Thomas Day, advocate for the abolition of slavery and for American independence and author of the celebrated didactic children’s novel The History of Sandford and Merton (1783–1789), was a friend of Richard Edgeworth and a member of the Lichfield Lunar Society (led by Erasmus Darwin and counting Josiah Wedgwood, Joseph Priestley, and the author of the present work amongst its members). After visiting Rousseau with Edgeworth and helping his friend to educate his son in the manner of Rousseau’s Emile, Day – then aged twenty-one – decided to replicate the experiment with two orphaned girls as subjects in the hope of shaping one of them into the ideal wife, having recently been rejected both by the writer Honora Sneyd and her sister. In 1769, using Edgeworth’s name, Day adopted two orphaned girls under the pretence of taking them on as housemaids, becoming a member of the governing board of the Foundling Hospital after making a fifty-pound donation.

After changing their names to Lucretia and Sabrina, he swiftly kidnapped both girls to France, where he stripped them of contact with the outside world, refused to teach them French, and employed only French-speaking staff (Keir adds a note on Day using a pistol to threaten an officer who had attempted to speak to the girls, p. 110). After deeming Lucretia ‘invincibly stupid’, he sent her to work for a milliner and continued the experiment with Sabrina, by this time thirteen years old, sequestering her at his home in Lichfield and ‘conducting some extraordinary experiments to test her hardiness, which included dropping hot sealing wax on her arm and firing a pistol at her skirts’ (ODNB).

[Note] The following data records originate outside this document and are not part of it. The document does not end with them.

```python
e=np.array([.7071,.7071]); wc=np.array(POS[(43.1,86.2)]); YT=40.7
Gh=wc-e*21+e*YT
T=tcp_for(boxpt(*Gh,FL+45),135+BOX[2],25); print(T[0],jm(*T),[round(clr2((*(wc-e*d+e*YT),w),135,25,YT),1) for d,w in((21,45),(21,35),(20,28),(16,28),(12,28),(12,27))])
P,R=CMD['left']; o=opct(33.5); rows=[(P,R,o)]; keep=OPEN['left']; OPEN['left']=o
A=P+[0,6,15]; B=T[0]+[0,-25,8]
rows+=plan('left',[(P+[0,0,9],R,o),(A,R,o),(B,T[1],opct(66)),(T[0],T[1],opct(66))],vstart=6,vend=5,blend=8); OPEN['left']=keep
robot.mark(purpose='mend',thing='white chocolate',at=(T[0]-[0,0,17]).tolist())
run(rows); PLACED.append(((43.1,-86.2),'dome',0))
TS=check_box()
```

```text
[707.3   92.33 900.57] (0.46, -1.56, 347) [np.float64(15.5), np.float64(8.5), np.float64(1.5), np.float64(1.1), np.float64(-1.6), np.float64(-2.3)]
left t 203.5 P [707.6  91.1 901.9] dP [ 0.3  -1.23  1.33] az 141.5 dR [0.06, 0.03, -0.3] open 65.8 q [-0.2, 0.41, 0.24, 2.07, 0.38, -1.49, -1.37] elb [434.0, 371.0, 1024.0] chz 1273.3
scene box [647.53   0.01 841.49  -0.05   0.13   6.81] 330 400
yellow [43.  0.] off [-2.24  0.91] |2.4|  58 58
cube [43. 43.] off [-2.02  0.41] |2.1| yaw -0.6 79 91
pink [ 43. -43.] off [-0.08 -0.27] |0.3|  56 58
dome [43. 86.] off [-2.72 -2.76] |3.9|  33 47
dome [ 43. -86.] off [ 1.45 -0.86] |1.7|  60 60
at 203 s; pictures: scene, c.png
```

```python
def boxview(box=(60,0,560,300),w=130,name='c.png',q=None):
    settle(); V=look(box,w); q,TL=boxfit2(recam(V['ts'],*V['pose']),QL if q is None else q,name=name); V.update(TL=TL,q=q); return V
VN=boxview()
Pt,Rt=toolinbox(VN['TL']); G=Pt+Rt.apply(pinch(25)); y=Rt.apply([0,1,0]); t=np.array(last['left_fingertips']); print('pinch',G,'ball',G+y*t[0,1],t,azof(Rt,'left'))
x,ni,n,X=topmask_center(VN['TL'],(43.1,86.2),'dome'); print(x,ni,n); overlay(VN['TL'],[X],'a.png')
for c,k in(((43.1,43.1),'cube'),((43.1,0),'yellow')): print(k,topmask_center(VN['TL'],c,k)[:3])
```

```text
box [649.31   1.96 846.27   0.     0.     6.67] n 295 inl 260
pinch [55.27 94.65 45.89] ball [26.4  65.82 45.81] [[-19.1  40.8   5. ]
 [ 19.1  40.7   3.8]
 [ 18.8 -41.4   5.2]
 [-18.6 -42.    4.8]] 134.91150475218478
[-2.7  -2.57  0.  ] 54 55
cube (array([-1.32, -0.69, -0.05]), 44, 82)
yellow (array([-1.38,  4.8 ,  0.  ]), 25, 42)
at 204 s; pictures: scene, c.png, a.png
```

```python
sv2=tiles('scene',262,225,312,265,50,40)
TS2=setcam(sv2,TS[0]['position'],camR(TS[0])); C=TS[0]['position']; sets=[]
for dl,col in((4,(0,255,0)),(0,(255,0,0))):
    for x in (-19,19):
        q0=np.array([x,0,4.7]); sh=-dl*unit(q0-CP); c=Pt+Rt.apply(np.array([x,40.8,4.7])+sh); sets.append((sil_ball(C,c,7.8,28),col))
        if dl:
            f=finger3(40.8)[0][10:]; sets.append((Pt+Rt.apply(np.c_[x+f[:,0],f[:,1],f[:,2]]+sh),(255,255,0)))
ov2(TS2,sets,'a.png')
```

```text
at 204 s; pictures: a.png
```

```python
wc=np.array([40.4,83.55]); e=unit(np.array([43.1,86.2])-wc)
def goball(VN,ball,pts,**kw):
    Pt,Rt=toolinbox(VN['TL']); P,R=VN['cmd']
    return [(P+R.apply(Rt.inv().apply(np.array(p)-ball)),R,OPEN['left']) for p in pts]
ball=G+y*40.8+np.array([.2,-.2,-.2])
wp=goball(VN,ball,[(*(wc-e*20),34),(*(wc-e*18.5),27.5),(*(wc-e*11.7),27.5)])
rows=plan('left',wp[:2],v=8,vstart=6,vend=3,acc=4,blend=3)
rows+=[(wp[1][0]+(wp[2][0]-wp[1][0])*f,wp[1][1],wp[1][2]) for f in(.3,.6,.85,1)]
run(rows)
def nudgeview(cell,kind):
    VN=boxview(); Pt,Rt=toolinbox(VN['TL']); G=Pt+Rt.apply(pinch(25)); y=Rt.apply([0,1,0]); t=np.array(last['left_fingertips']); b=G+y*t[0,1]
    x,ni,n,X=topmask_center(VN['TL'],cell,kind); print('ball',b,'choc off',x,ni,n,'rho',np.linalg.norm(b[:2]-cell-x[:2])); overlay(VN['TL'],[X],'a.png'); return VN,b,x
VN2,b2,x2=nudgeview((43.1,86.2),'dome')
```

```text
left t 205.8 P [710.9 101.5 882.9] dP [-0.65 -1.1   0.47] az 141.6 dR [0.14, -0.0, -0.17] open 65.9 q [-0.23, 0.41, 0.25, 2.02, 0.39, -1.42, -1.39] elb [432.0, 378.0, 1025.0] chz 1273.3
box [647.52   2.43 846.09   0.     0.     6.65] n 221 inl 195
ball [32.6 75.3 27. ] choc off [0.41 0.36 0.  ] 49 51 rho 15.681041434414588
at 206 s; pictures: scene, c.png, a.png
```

Sabrina briefly lodged with the mother of Day’s friend, the barrister John Bicknell, and Edgeworth persuaded Day to send Sabrina to boarding school shortly thereafter; upon her return at the age of seventeen, Day proposed marriage, although their engagement was broken off when he flew into a rage over the style of one of her dresses. Despite having helped hand-pick Sabrina from the Foundling Hospital with Day, Bicknell revealed to her the motives behind Day’s experiment, and they married in 1784; following Bicknell’s death, Sidney worked as a housekeeper for the historian Charles Burney. Day had by this time married the poet and heiress Esther Milnes, whom he forced to ‘surrender her poetry, harpsichord, and friends to comply with [Day’s] demands’ (ODNB).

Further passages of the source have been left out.